Com o objetivo de ajudar a resolver este problema, o grupo liderado pelo Dr. Sean Carroll, da Universidade de Wisconsin nos EUA, resolveu comparar a expressão de diversos genes em quatro espécies de mosca (gênero Drosophila). A hipótese era de que diferenças na expressão gênica entre espécies que divergiram recentemente provavelmente terão envolvido a geração de novos enhancers. Os resultados do trabalho foram publicados em 18 de maio na revista PNAS.

Ao analisar a expressão de 20 genes nas diferentes espécies, os pesquisadores constataram que o surgimento de enhancers completamente novos era raro. A maioria das mudanças de expressão gênica resultavam de alterações na duração, na intensidade e na perda de padrões de expressão. Em apenas um dos casos um ganho de expressão foi descoberto.

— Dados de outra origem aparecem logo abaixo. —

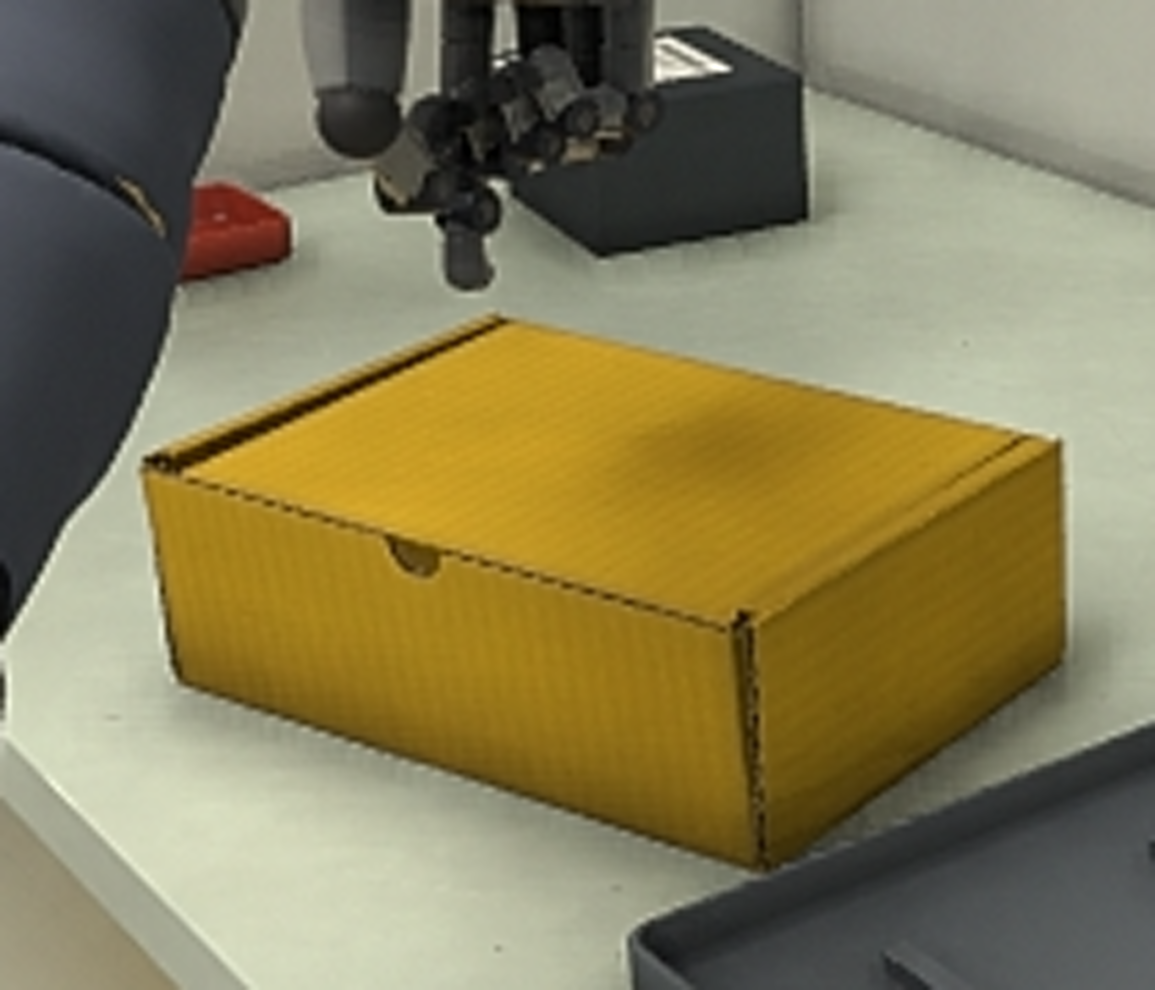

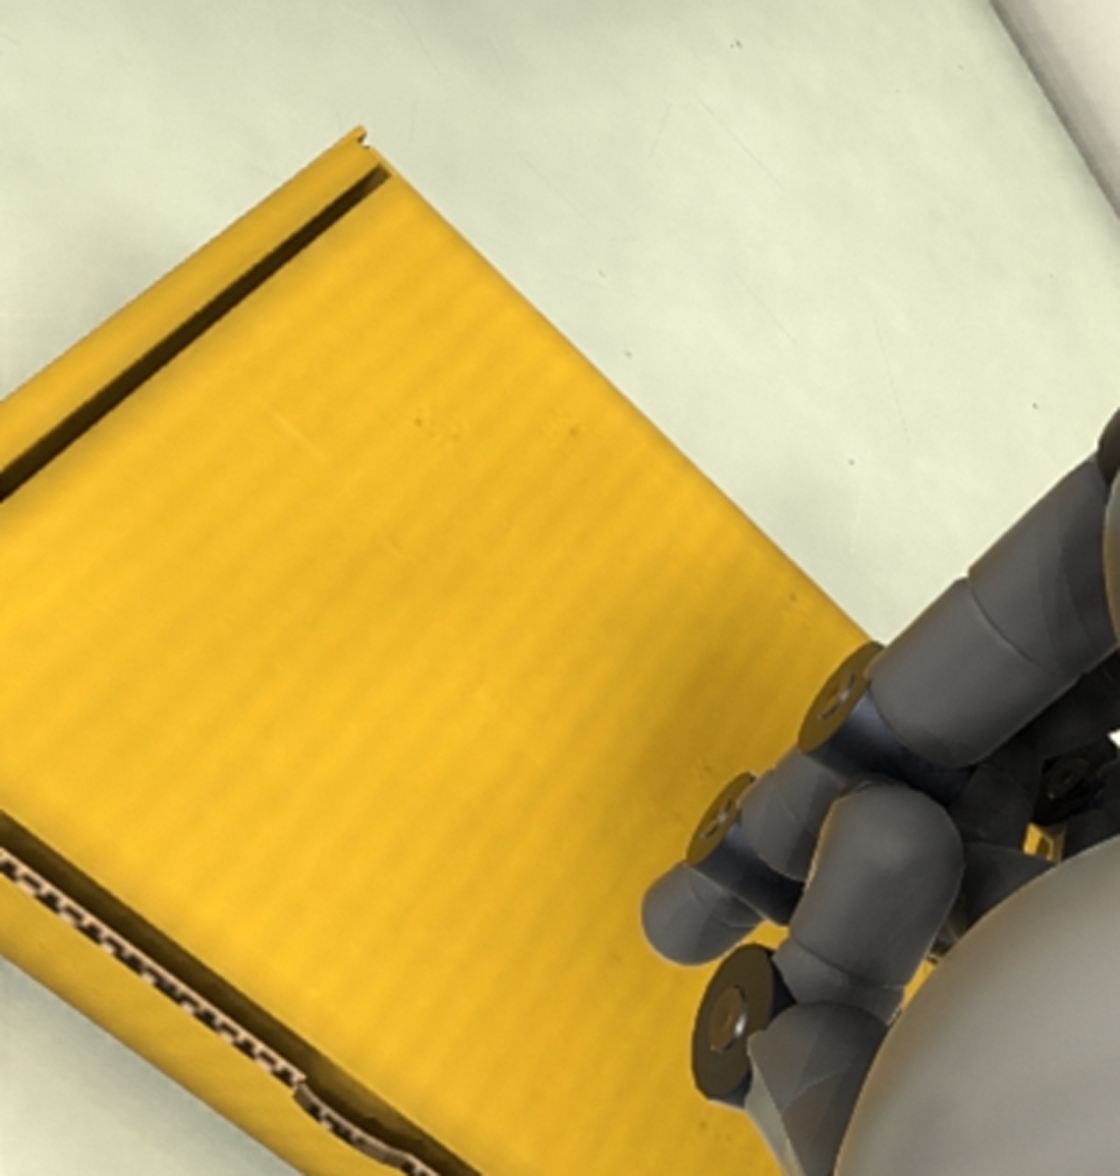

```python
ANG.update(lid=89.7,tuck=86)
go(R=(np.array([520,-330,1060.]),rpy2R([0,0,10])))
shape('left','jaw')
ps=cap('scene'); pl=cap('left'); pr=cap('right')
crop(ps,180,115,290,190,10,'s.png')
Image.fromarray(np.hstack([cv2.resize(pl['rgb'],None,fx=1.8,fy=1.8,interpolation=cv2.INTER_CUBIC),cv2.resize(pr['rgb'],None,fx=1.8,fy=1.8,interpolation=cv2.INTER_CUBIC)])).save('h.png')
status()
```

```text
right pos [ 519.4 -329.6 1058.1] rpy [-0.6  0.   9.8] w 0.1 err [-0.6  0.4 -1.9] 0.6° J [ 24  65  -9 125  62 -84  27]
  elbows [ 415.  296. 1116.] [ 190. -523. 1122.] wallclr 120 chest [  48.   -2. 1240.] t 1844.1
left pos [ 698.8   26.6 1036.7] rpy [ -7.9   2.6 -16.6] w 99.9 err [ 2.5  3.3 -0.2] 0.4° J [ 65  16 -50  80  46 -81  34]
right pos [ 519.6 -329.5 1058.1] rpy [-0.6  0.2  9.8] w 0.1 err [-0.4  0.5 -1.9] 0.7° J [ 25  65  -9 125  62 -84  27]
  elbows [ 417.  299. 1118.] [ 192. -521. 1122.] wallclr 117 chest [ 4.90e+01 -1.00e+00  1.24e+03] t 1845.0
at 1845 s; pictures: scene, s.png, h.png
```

Neste caso o gene Nep1 passou a ser expresso no lóbulo óptico na espécie D. Santomea. Os autores descobriram que o novo padrão de expressão era controlado por um enhancer já existente, que passou a possuir a capacidade de regular a expressão no lóbulo óptico.

Apesar da descoberta não revelar o surgimento de um novo enhancer propriamente dito, os autores mostram que um novo potencial de expressão gênica surgiu neste enhancer. Os autores não descartam que o novo padrão de expressão pode ser ancestral, tendo sido perdido nas outras espécies e concluem que o novo potencial de regulação foi cooptado a partir de outras sequências de enhancers de lóbulo óptico.

O trabalho ilustra o quão raro parece ser o surgimento de novos enhancers, visto que o simples advento de um novo potencial de expressão gênica foi caso único dentre os 12 genes que mostraram variação de expressão. É possível que diferenças entre espécies de recém divergência sejam mesmo resultado de pequenos acréscimos ou decréscimos e que novos enhancers resultem em maior divergência morfológica. Portanto, como nasce um enhancer?